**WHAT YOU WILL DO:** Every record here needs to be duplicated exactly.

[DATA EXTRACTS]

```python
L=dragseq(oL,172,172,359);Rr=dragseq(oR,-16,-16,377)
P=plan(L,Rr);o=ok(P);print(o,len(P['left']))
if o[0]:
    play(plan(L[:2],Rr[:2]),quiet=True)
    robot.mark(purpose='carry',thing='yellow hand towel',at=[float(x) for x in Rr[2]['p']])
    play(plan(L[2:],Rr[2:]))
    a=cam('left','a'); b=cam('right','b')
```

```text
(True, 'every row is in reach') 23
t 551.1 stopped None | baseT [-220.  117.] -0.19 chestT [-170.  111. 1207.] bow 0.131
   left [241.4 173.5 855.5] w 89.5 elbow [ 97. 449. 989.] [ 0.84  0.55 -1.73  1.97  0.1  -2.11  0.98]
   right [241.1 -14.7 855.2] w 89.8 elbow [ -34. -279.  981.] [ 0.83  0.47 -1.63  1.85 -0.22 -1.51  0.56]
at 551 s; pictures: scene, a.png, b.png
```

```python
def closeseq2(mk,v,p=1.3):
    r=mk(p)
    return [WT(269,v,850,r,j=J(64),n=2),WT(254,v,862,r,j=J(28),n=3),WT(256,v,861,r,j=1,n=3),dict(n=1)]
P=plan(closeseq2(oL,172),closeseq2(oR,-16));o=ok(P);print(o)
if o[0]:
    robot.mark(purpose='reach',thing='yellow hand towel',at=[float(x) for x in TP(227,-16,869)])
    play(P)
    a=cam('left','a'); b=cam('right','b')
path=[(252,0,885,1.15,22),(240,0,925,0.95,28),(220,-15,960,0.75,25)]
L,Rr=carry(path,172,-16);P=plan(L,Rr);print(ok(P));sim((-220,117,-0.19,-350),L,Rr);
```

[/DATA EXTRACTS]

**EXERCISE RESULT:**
```python
L=dragseq(oL,172,172,359);Rr=dragseq(oR,-16,-16,377)
P=plan(L,Rr);o=ok(P);print(o,len(P['left']))
if o[0]:
    play(plan(L[:2],Rr[:2]),quiet=True)
    robot.mark(purpose='carry',thing='yellow hand towel',at=[float(x) for x in Rr[2]['p']])
    play(plan(L[2:],Rr[2:]))
    a=cam('left','a'); b=cam('right','b')
```

```text
(True, 'every row is in reach') 23
t 551.1 stopped None | baseT [-220.  117.] -0.19 chestT [-170.  111. 1207.] bow 0.131
   left [241.4 173.5 855.5] w 89.5 elbow [ 97. 449. 989.] [ 0.84  0.55 -1.73  1.97  0.1  -2.11  0.98]
   right [241.1 -14.7 855.2] w 89.8 elbow [ -34. -279.  981.] [ 0.83  0.47 -1.63  1.85 -0.22 -1.51  0.56]
at 551 s; pictures: scene, a.png, b.png
```

```python
def closeseq2(mk,v,p=1.3):
    r=mk(p)
    return [WT(269,v,850,r,j=J(64),n=2),WT(254,v,862,r,j=J(28),n=3),WT(256,v,861,r,j=1,n=3),dict(n=1)]
P=plan(closeseq2(oL,172),closeseq2(oR,-16));o=ok(P);print(o)
if o[0]:
    robot.mark(purpose='reach',thing='yellow hand towel',at=[float(x) for x in TP(227,-16,869)])
    play(P)
    a=cam('left','a'); b=cam('right','b')
path=[(252,0,885,1.15,22),(240,0,925,0.95,28),(220,-15,960,0.75,25)]
L,Rr=carry(path,172,-16);P=plan(L,Rr);print(ok(P));sim((-220,117,-0.19,-350),L,Rr);
```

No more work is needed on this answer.